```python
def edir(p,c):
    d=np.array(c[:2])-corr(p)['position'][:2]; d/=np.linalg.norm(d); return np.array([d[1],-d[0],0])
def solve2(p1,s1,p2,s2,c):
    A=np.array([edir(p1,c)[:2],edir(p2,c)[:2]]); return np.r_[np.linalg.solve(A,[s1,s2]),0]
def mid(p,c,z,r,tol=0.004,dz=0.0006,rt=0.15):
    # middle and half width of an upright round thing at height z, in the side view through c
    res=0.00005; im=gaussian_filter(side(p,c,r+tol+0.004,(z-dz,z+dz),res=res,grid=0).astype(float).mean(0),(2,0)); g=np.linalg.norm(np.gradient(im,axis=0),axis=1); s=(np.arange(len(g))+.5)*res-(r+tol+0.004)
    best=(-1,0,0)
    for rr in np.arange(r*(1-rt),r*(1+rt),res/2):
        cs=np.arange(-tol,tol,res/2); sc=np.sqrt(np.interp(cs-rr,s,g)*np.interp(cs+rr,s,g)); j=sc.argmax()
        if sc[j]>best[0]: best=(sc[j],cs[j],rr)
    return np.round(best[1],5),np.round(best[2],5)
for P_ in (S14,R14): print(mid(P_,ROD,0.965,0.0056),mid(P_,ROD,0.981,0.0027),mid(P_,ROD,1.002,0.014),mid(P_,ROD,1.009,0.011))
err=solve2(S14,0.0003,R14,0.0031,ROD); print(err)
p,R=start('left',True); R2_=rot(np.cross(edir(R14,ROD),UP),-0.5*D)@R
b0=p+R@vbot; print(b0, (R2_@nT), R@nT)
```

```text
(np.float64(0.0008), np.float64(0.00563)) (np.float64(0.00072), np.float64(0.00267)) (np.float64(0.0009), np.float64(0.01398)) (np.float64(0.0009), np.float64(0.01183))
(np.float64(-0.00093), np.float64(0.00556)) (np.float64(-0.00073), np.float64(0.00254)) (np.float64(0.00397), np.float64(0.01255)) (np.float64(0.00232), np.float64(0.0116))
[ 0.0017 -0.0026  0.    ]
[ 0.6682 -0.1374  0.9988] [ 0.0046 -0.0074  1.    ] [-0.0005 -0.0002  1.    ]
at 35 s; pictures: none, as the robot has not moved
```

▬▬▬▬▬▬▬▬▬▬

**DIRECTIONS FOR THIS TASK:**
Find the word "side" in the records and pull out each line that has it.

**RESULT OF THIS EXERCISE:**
    # middle and half width of an upright round thing at height z, in the side view through c
    res=0.00005; im=gaussian_filter(side(p,c,r+tol+0.004,(z-dz,z+dz),res=res,grid=0).astype(float).mean(0),(2,0)); g=np.linalg.norm(np.gradient(im,axis=0),axis=1); s=(np.arange(len(g))+.5)*res-(r+tol+0.004)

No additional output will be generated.